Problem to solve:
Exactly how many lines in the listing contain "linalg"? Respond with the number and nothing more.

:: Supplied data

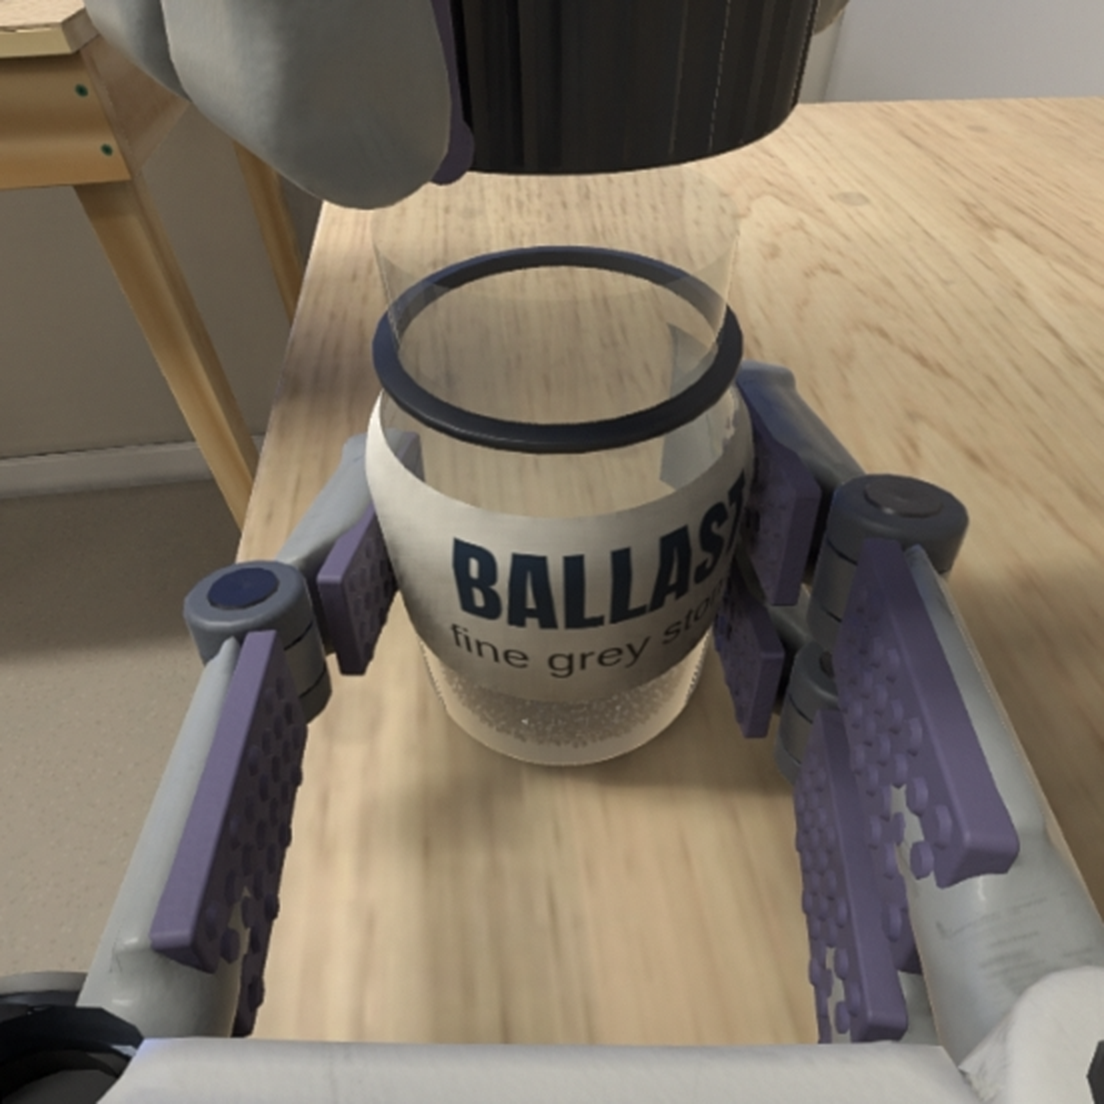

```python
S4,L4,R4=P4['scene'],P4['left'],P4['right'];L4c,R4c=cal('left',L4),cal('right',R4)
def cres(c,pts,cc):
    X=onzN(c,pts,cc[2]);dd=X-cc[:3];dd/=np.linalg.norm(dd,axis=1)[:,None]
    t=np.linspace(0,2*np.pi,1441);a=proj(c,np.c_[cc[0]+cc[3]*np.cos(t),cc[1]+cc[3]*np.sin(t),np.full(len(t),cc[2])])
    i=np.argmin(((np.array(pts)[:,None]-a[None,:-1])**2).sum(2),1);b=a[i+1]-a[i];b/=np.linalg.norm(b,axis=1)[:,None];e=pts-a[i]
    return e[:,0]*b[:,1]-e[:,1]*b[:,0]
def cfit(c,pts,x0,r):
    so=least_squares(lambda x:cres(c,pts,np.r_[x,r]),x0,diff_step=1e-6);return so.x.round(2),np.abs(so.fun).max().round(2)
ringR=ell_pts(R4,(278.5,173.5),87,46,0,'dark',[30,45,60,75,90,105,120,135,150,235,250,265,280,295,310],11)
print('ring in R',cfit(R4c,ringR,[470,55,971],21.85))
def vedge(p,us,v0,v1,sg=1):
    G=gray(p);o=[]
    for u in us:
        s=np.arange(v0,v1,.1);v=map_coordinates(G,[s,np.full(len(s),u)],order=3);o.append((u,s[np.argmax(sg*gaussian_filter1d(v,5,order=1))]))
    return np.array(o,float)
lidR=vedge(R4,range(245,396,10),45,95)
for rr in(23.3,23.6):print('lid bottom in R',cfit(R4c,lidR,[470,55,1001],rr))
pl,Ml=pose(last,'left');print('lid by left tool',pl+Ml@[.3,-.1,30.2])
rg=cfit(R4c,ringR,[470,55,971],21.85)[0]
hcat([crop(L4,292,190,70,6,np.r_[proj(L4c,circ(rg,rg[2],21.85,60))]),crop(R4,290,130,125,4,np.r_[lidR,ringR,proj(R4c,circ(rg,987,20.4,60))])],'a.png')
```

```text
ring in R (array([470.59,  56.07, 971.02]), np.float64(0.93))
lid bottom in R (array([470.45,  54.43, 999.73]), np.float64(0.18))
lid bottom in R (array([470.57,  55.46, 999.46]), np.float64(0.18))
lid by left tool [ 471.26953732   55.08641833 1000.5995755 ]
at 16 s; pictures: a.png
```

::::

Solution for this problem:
2